Cuando se afirma que los festivales de cine son espacios en los que los espectadores pueden acceder a esas películas y cineastas que son ignorados por el circuito comercial, no necesariamente se hace referencia a un cine pesado o aburrido. Porque la indiferencia de algunos distribuidores y sobre todo de los exhibidores tiene más que ver con intereses comerciales que con una evaluación imparcial de los productos a los que deciden ignorar. Por eso un festival de las dimensiones del que se desarrolla en actualmente en Mar del Plata no sólo tiene la libertad para programar ese tipo de cine que se aparta del canon comercial que representan sobre todo los productos de la industria estadounidense. También le hace un espacio a películas que calzan perfectamente dentro de ese patrón, pero que no sólo no cuentan con grandes estrellas entre sus protagonistas, sino que además provienen de países que al espectador promedio pueden resultarles exóticos y por eso, merecedores de cargar con el estigma de la duda permanente acerca de su calidad.

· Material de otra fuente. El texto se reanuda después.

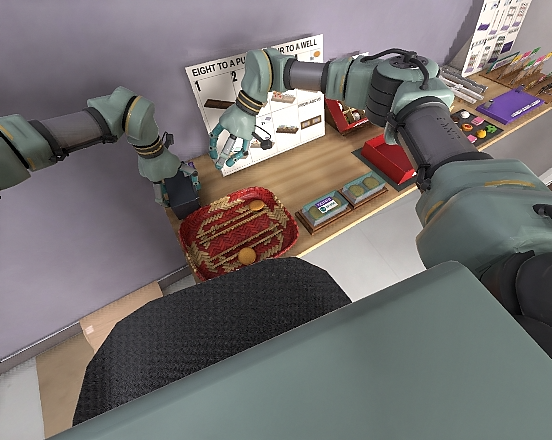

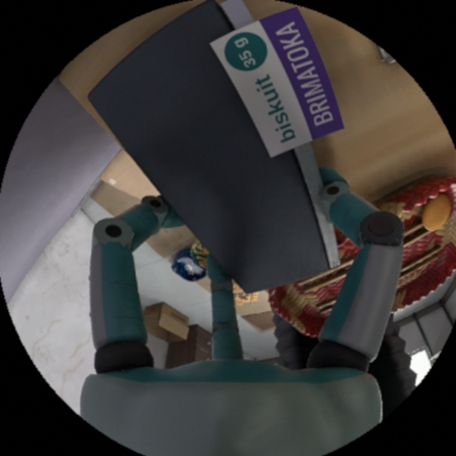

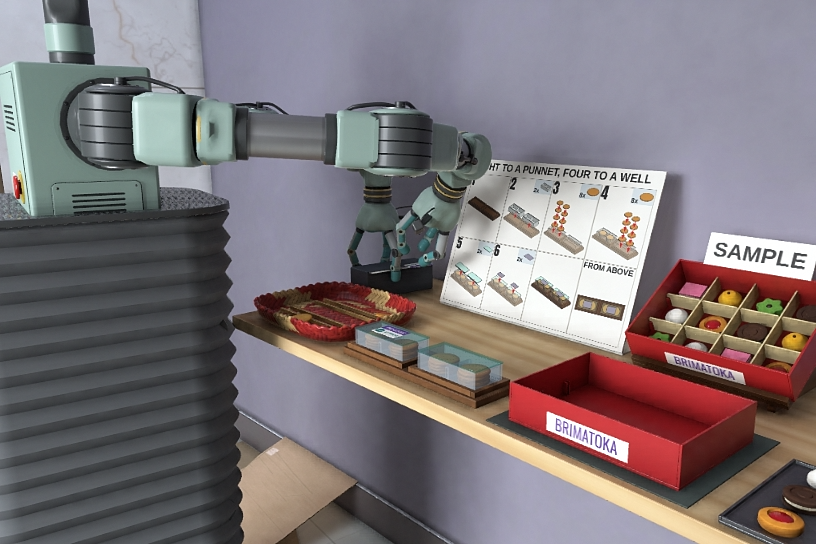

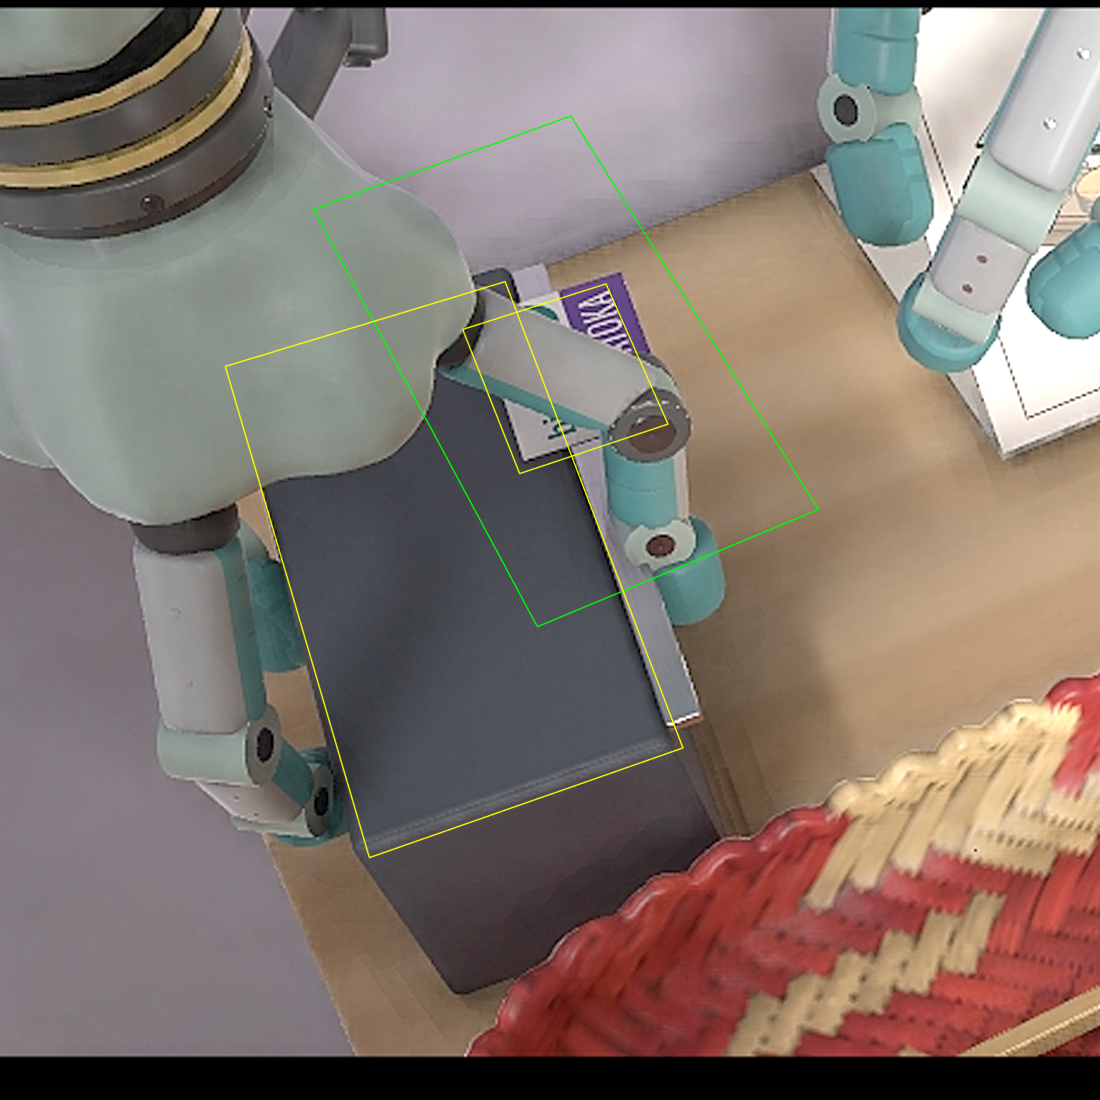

Dentro de esa categoría se pueden englobar las películas producidas por países de extremo oriente y el sudeste asiático. De ellas nos separan no sólo la ignorancia, sino también un sinnúmero de vínculos culturales que pueden acabar convertidos en prejuicio. Sin embargo se trata de una región que no sólo ha sabido releer y filtrar los tradicionales géneros cinematográficos a través de sus propias tradiciones, sino que además cuenta con un andamiaje técnico de la suficiente calidad como para poder producir películas de compleja factura. A tal punto que oriente se ha convertido en uno de los polos más prolíficos en la producción de cine de acción. La originalidad de sus miradas y puestas en escena han convertido a estás películas en un clásico de los festivales de cine, un culto que ha convertido al Festival de Mar del Plata en santuario.
En esta 31° edición, el festival vuelve a reunir los nombres de algunos de los más destacados cineastas de la región, algunos procedentes de tradiciones cinematográficas muy ricas, como la del Japón, Hong Kong o Corea del Sur, y otros de países cuyo cine no ha sido tan difundido, como Tailandia, Malasia o Indonesia. Dentro del primer grupo se destacan los nombres del japonés Sono Sion o el hongkonés Johnnie To, dos cineastas magistrales e hiperactivos que este año presentan respectivamente Antiporno y Three, sus últimos trabajos, ambos integrados a la sección "Autores". Dentro de la sección "Hora Cero" se destaca Headshoot, de los indonesios Kimo Stamboel y Timo Tjahjanto, una hiperbólica historia de venganza y redención de tal magnitud y desprejuicio, que no teme hacer convivir dentro de su relato algunas de las más extraordinarias secuencias de acción que puedan verse en el cine actual, y una historia de amor tan kitsch que recuerda sin esfuerzo a un culebrón venezolano. Claro que para que la combinación resulte exitosa hace falta humor, algo que en esta película no escasea aunque no de manera explícita, sino en la autoconciencia de su desmesura.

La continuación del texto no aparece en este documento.